Pigs and Pretty Woman

•May 13, 2012 • Leave a Comment

I’ve been volunteering at a personal care home for almost two months now. It’s fantastic, funny and a bit unfamiliar. I’m learning a lot. And I hope I’m giving just as much back to those I’ve met.

Some highlights…

I’m waiting for my friend Eugene, as he dresses in his room. I’m standing in the hallway and happen to look into the next room. A woman is lying on her bed, snoring. Pretty Woman is playing on her TV. The volume is loud yet I can still hear her snoring over Richard Gere’s lines. I laugh. I think about watching that movie over and over until most of the lines I could recite before they were spoken. As I stand outside her room I wonder if someday I will be snoring so loud, the TV blaring, and in such a deep sleep dreaming of my boat ride down a river in Guyana. I didn’t want to stare, but I couldn’t help just watch her and then glance at the movie and think that life doesn’t get more peaceful than this. I imagined she was dreaming of flowers and fields and maybe a picnic with her children.

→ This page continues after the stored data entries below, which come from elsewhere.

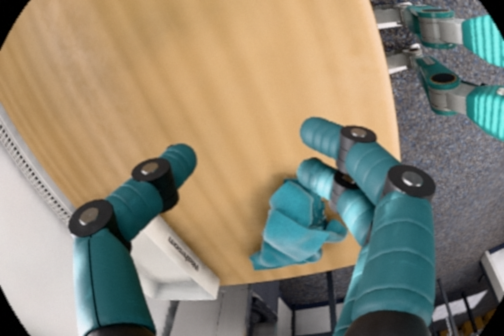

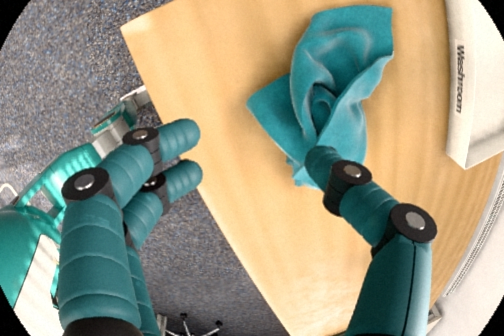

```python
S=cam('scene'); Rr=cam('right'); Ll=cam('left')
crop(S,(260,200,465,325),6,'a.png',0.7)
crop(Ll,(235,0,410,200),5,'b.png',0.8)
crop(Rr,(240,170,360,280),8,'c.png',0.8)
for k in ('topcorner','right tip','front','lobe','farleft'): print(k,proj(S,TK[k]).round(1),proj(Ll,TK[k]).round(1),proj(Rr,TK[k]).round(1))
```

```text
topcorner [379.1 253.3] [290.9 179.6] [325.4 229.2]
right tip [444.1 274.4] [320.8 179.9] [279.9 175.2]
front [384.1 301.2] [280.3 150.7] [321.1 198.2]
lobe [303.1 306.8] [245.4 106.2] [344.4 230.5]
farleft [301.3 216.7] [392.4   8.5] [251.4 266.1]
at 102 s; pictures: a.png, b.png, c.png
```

One of the residents has her room decorated full of pigs. I have never seen so many pigs in such a small space. A sea of pink everywhere. I always say hello to her whenever I pass by her room. The other day she had two pigs lying on her bed and they were kissing each other. The woman was reading the newspaper in her chair. As I passed I said hello and asked her if the pigs kissing were in love. She smiled so big and glancing away from the newspaper she said, ” Yes, even pigs know love. It’s universal.” I decided that I was going to go home and find two stuffed animals and make them kiss.

I am sitting in the dining room with some of the residents, chatting after they have had their breakfast. The nurse is giving out bananas, and my friend Ken takes his banana and puts it up to his ear. “Hello, who’s calling? You are looking for Christina? Okay she’s right here I will let you talk to her.” Ken hands me the banana and tells me the phone is for me. He gets a chuckle out of me. But it wasn’t just the banana phone joke it was his glasses that were crooked on his face and the arm was stuck down by his cheek that made me beam and think, I just want to be this simple.

I’ve learned to talk slow and loud to my friends at the care home. I can make great conversation about the weather and I am good at taking anything negative that anyone there has to say and turn it into something positive. I can hear complaints about the food, what’s on TV, the staff, the rain, and anything else and I will smile and remember the banana phone and Pretty Woman and never stop believing that life is grande, at any age. And that love is universal, thanks to one pig collector.

 

 

Strong Woman

•April 27, 2012 • Leave a Comment

I am strong.

I can bench press 80 lbs. I can survive a full day of work on little sleep. I am capable of running great distances. I can mentally and physically handle a lot. A whole, whole lot.

But I have a soft heart. I can be weak in love. I can trust everyone and accept everything. I would give the world to you, and you and you. I expect nothing. My soft heart is just there. It’s always been this way.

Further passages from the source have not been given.